200801 関東地方、キリの良い日に梅雨明けとなった。それにしても長い梅雨で、涼しいのは助かったが、やはり太陽が待ち遠しかった。そんな中、依然家族の大反対をよそに川崎へ音楽を聞きに出掛けた。
今日、東京では新たに500人近い感染者が確認されたが、すでにチケットも入手していたので、迷わず家を出た。
会場に着くと、まずは検温。カメラに顔を向けて進んでくださいと。チケットの半券は自分でちぎって所定のボックスに投入。いつもはスタッフがにこやかに手渡してくれるプログラムもなし。あちこちに用意されている二つ折りのチラシを各自ピックアップするようになっている。いつもなら、フェスタ・サマーミューザの小型だが厚めのカタログが渡されるのに。
指定席だが、自分では選べず、主催者側に任せるしかない。

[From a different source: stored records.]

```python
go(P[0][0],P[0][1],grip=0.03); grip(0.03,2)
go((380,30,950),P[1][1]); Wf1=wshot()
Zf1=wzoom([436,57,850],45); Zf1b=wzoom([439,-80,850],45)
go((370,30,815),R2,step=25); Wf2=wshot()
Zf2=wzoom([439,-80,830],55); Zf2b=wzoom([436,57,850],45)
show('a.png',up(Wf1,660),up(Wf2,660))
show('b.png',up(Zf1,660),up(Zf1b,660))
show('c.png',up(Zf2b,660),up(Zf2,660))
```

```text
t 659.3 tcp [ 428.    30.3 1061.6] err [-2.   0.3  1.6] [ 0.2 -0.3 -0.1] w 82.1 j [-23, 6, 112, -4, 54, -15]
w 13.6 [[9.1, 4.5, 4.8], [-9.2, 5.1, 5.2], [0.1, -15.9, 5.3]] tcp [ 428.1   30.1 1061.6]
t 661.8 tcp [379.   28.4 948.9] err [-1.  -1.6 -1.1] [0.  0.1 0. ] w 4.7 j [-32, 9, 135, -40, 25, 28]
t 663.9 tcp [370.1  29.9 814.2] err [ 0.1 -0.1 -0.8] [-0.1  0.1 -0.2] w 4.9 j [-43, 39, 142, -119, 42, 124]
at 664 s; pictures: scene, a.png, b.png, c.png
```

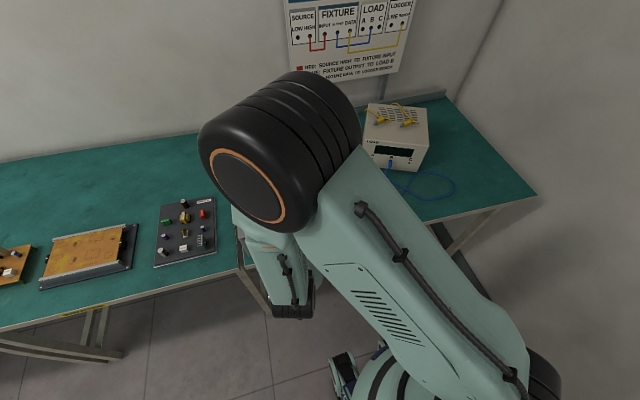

1階右寄りの席で、1席置きのアサインだから、前後左右が空いていてユッタリ感が。もちろん客席を眺めれば全員マスク着用。9割がた白いマスクで、残りは青と黒が半々ぐらい。黒は若い男性のみ。20分の休憩時間も、1階ショップ、2階のドリンクコーナー、いずれも閉鎖で、スマホをいじるしかない。

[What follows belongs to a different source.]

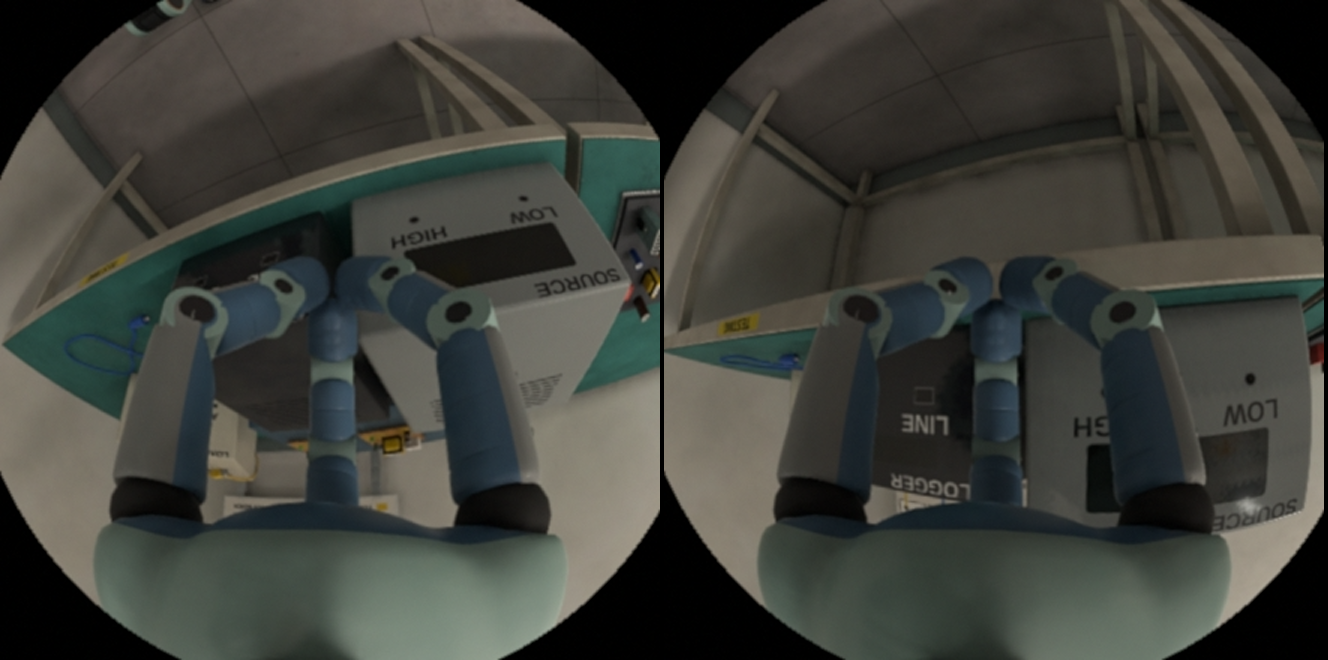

今日登場の群響の沿革等については、こちらを参照 → 群馬交響楽団
群響と言えば、なんと言っても「ここに泉あり」だ。1955年の作品だが、リアルタイムで学校から引率されて、渋谷の映画館で見た記憶がある。この映画でスメタナの「我が祖国」モルダウを初めて聞いたわけだ。当時、ヴァオリンを習っていたので、ことさら興味深く鑑賞したと思う。
東京で以前一度だけ聞いたことがあるのだが、いつか思い出せない。地方オケでも歴史と伝統のある楽団らしく、とてもいい音色を奏でていたという刷り込みがある。
登場するやいつもの半分以下の聴衆にもかかわらず熱心な拍手が始まる。みんなの期待がそれだけ大きいと感じた。マエストロが登場すると、コンミスと肘と肘を軽く触れて挨拶。団員はマスク着用なしで、団員同士の距離もそれほど離していない、ごく普通の配置だ。
今日の出し物はベートーベン・イヤーらしい構成だが、演奏機会のやや少ない2曲、それぞれ35分程度の組み合わせ。滅多に聞くことのない2曲だから、こちらもいつも以上にしっかり耳を傾けたが、玄人好みというのか、難しいことは分からないが、耳に残るメロディー、つい口ずさみたくなる、楽器で奏でたくなるという旋律がまずない点が他の、3、5、6、7、8、9番と決定的に異なる点であることは否めない。それだけに、却って貴重なコンサートだった。
終演後、熱狂的な拍手鳴り止まず、最後にコンバス奏者が出て行った後も拍手が続くので、たまりかねて、マエストロが再登場してやっと鳴り止むという、珍しい光景となった。